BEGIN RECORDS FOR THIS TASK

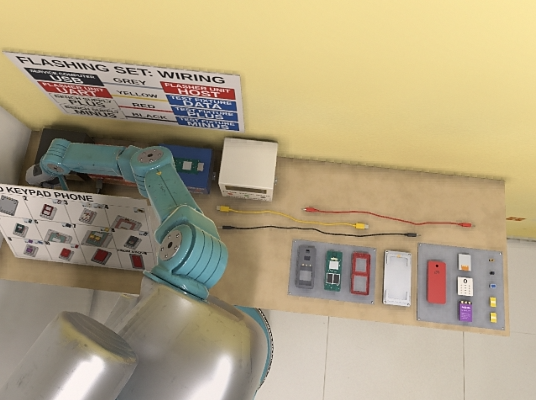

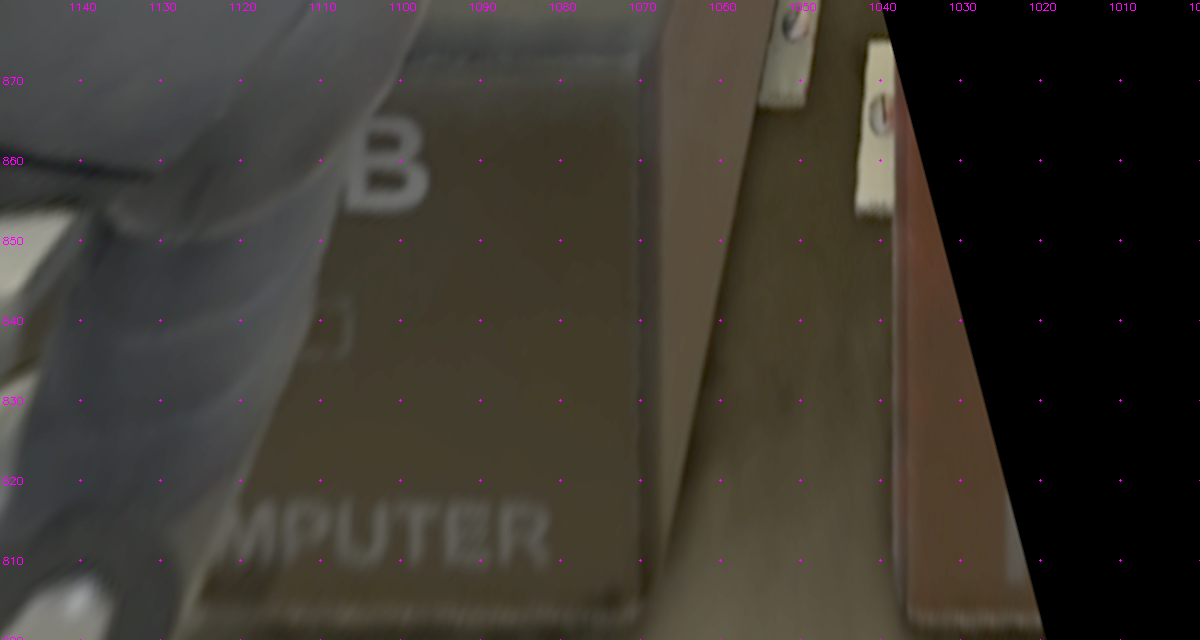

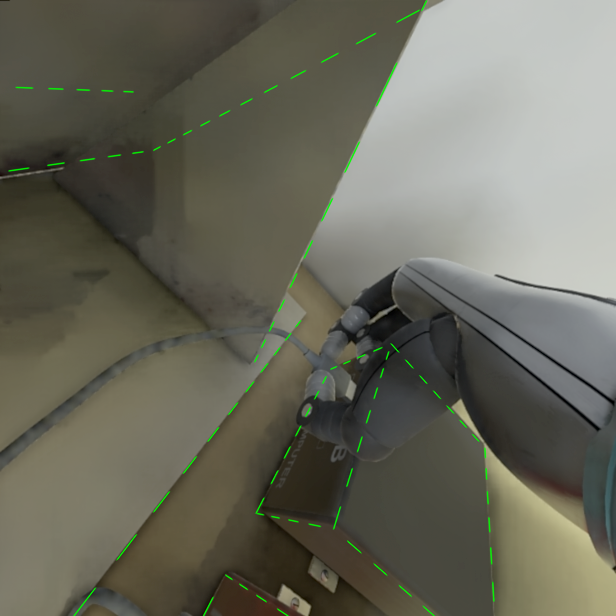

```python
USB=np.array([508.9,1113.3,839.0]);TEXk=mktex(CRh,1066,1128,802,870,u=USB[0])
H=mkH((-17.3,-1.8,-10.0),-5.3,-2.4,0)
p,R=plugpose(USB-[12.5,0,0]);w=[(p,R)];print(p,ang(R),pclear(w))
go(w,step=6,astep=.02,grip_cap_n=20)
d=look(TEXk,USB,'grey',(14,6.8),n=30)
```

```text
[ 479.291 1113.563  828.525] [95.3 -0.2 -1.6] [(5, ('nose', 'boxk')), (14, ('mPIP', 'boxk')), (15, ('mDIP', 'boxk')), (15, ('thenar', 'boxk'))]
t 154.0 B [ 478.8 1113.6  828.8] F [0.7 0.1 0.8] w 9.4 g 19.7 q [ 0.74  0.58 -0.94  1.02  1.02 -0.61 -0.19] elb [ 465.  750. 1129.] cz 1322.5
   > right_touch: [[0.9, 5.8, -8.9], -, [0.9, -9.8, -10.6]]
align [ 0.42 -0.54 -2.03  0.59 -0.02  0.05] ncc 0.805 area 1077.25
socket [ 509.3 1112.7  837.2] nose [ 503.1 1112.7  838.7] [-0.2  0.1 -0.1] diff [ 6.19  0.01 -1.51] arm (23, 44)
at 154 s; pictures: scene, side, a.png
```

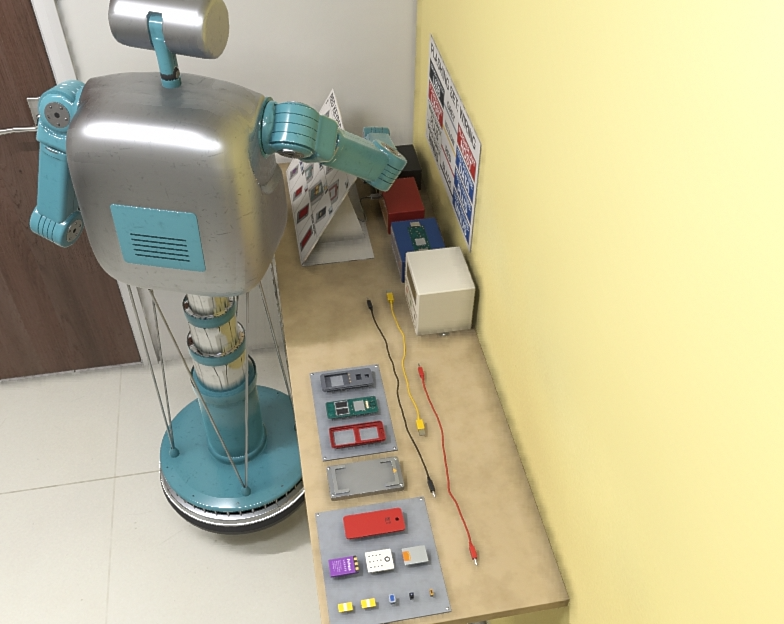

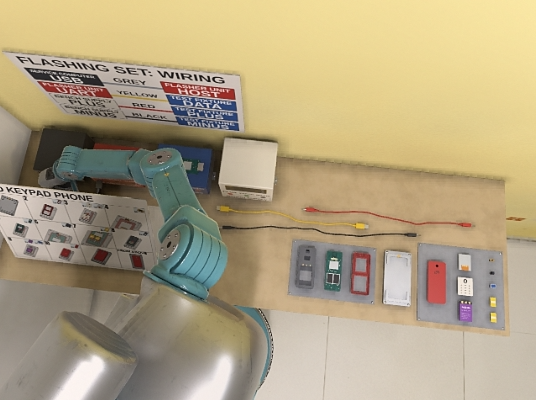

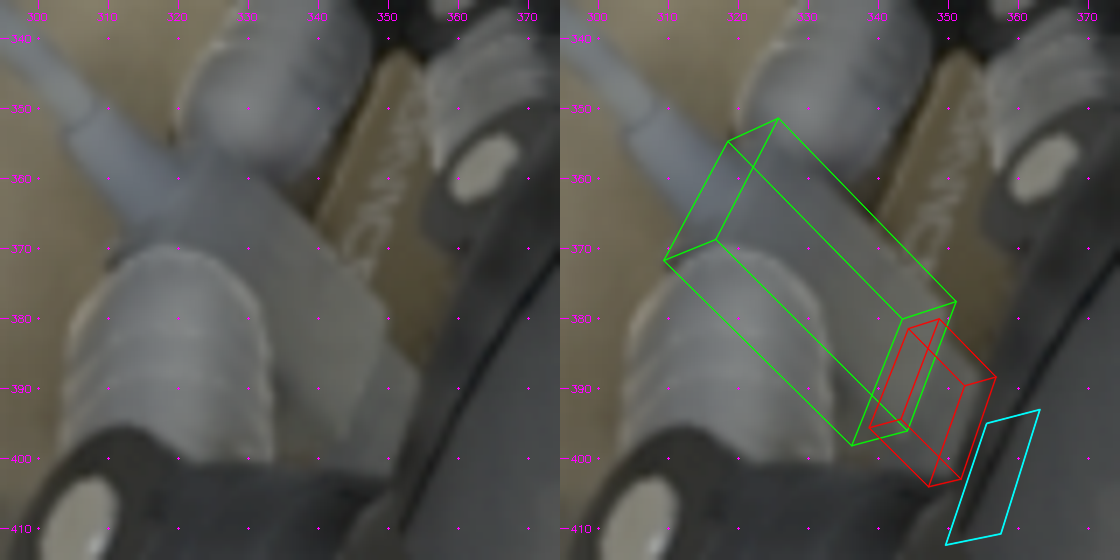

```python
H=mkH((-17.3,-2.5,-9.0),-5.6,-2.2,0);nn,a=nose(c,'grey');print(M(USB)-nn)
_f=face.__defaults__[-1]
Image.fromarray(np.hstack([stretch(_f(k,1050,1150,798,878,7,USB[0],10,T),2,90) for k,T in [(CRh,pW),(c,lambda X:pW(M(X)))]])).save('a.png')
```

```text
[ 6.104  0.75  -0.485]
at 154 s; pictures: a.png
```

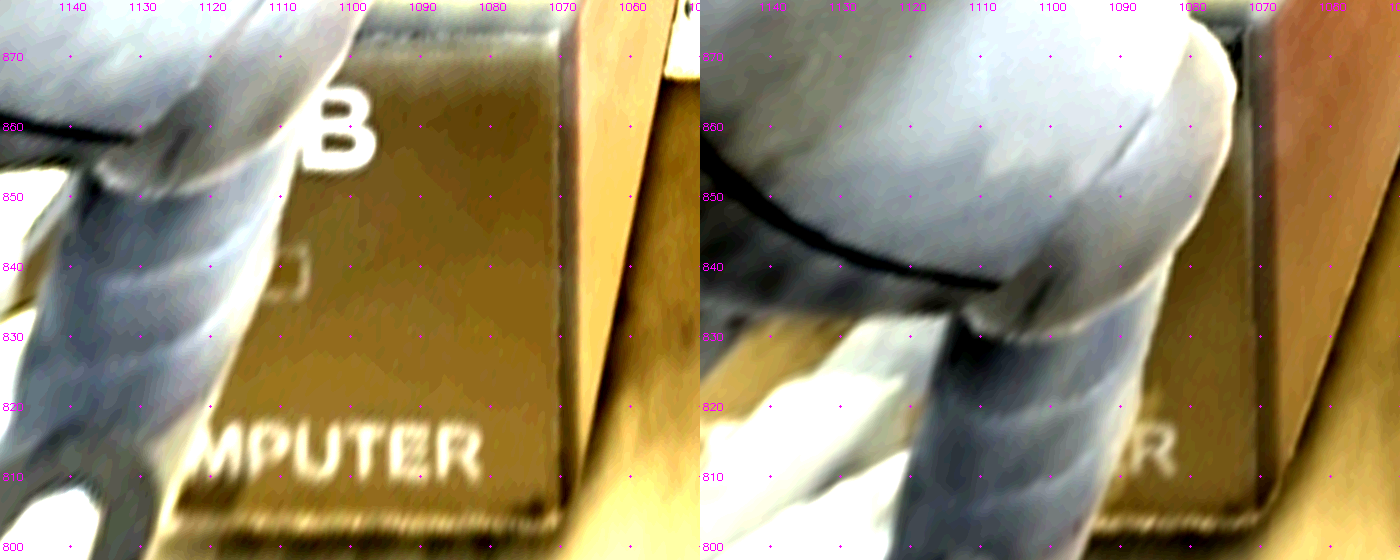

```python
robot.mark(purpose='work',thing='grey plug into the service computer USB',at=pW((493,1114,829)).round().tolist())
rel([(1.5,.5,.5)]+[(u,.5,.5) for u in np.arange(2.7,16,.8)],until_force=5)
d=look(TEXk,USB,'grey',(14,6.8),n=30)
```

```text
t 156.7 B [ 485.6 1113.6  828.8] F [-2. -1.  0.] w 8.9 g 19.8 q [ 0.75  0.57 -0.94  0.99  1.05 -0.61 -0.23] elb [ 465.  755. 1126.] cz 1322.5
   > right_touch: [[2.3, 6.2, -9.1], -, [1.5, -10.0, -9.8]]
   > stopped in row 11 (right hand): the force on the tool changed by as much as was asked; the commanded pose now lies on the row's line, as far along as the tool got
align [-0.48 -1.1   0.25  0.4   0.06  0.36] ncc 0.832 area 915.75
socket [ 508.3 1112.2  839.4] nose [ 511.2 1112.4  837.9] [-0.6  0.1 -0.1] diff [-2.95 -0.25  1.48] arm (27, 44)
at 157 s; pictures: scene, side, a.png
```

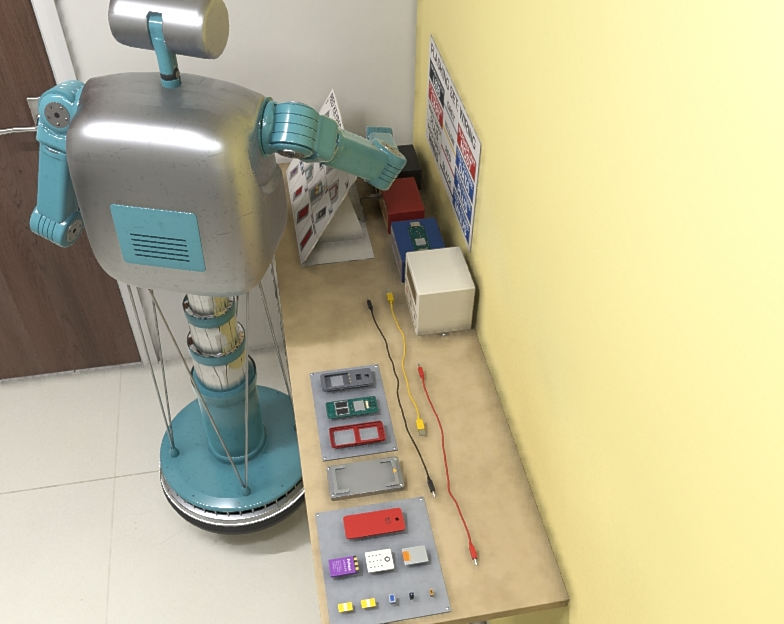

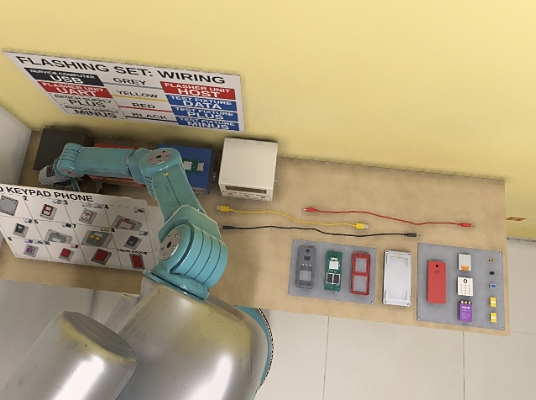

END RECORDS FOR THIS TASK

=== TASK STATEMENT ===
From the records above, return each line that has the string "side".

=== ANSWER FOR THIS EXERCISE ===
at 154 s; pictures: scene, side, a.png
at 157 s; pictures: scene, side, a.png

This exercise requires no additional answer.